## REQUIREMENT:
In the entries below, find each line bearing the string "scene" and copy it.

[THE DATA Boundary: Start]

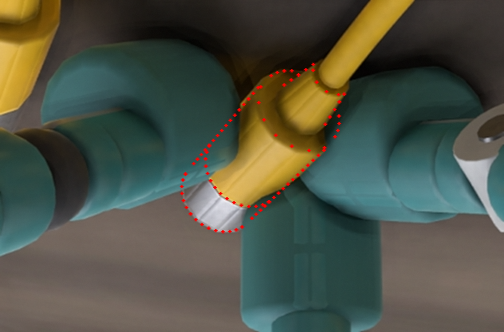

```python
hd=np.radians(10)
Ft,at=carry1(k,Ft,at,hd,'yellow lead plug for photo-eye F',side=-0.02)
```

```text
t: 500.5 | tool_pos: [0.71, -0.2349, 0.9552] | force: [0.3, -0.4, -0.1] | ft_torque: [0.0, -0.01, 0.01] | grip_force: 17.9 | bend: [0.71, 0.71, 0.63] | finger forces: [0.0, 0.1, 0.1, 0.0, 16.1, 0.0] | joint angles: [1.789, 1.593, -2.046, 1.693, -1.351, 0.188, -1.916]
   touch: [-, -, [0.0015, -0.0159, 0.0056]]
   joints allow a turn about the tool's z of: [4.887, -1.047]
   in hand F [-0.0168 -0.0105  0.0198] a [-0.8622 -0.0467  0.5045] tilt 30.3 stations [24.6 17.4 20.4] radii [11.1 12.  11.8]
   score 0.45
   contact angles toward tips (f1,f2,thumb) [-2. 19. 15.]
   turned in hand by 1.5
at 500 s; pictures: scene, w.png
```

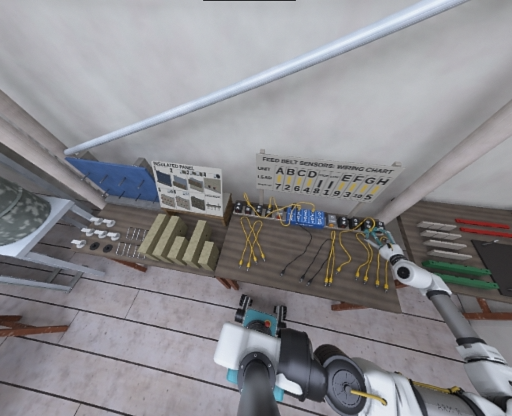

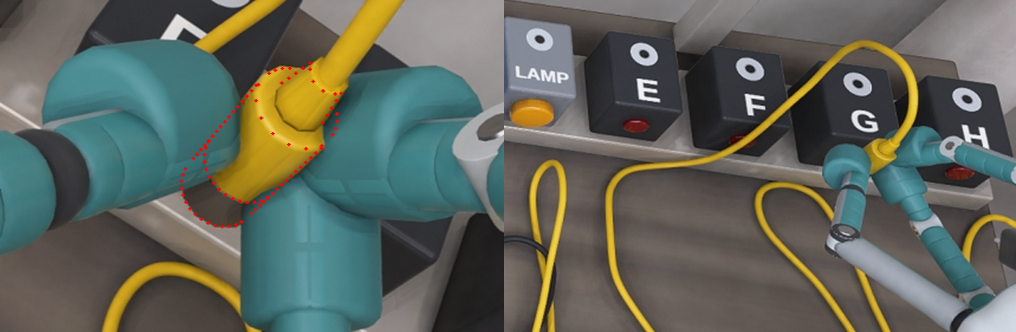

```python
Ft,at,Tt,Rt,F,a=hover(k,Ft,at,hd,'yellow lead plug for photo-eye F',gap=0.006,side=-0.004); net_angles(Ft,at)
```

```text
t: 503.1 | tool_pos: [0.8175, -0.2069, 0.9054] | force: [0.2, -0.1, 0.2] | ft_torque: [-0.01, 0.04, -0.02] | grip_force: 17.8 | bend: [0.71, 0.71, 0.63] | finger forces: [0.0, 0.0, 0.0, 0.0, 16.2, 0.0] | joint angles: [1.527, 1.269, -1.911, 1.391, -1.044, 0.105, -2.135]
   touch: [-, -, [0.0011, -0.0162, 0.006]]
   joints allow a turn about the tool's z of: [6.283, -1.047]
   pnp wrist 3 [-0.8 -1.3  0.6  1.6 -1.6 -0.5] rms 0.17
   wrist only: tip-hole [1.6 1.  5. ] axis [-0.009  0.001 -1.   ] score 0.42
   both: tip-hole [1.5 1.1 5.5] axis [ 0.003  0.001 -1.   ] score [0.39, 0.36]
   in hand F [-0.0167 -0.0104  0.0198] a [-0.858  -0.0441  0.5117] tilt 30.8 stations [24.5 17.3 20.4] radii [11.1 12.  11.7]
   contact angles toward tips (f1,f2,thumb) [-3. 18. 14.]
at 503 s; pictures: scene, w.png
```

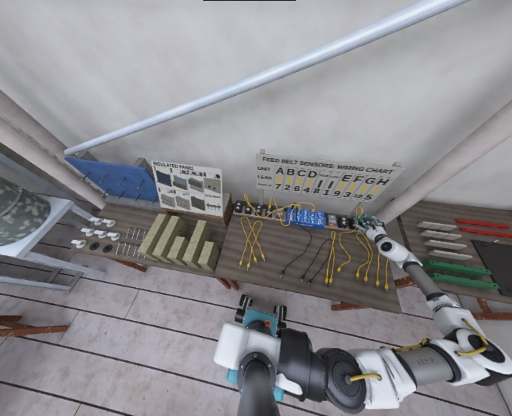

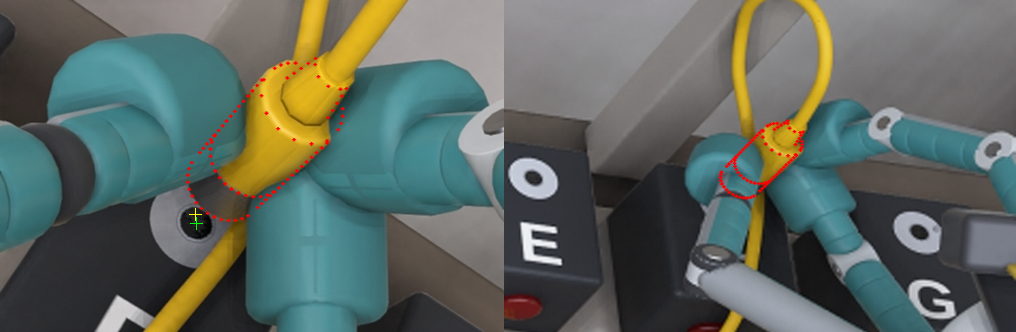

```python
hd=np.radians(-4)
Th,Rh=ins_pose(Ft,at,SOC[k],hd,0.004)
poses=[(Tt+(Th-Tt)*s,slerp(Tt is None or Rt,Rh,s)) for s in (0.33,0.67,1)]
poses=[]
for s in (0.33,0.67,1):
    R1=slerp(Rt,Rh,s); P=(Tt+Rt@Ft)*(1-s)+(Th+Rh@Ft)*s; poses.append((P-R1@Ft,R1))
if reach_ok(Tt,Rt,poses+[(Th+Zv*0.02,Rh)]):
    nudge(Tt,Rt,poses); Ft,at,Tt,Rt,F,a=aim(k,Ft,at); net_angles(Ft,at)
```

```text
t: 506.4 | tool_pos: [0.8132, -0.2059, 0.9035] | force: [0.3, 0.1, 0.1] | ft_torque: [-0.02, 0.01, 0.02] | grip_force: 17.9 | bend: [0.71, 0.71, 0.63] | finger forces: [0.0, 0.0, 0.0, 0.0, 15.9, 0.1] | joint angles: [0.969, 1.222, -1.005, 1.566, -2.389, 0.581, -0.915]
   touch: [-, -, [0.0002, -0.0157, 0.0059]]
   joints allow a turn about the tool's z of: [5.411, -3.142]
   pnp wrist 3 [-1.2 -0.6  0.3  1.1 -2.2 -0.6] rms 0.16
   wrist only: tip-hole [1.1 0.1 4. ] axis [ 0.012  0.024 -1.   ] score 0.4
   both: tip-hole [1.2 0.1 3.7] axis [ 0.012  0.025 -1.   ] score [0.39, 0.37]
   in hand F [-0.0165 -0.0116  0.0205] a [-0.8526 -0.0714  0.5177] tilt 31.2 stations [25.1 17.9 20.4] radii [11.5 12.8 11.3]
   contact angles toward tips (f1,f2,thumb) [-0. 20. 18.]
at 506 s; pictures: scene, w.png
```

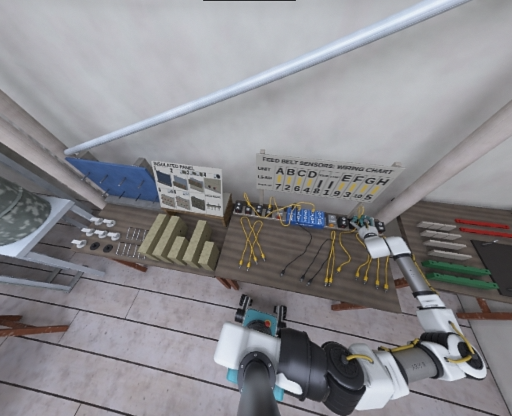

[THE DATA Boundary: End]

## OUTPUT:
at 500 s; pictures: scene, w.png
at 503 s; pictures: scene, w.png
at 506 s; pictures: scene, w.png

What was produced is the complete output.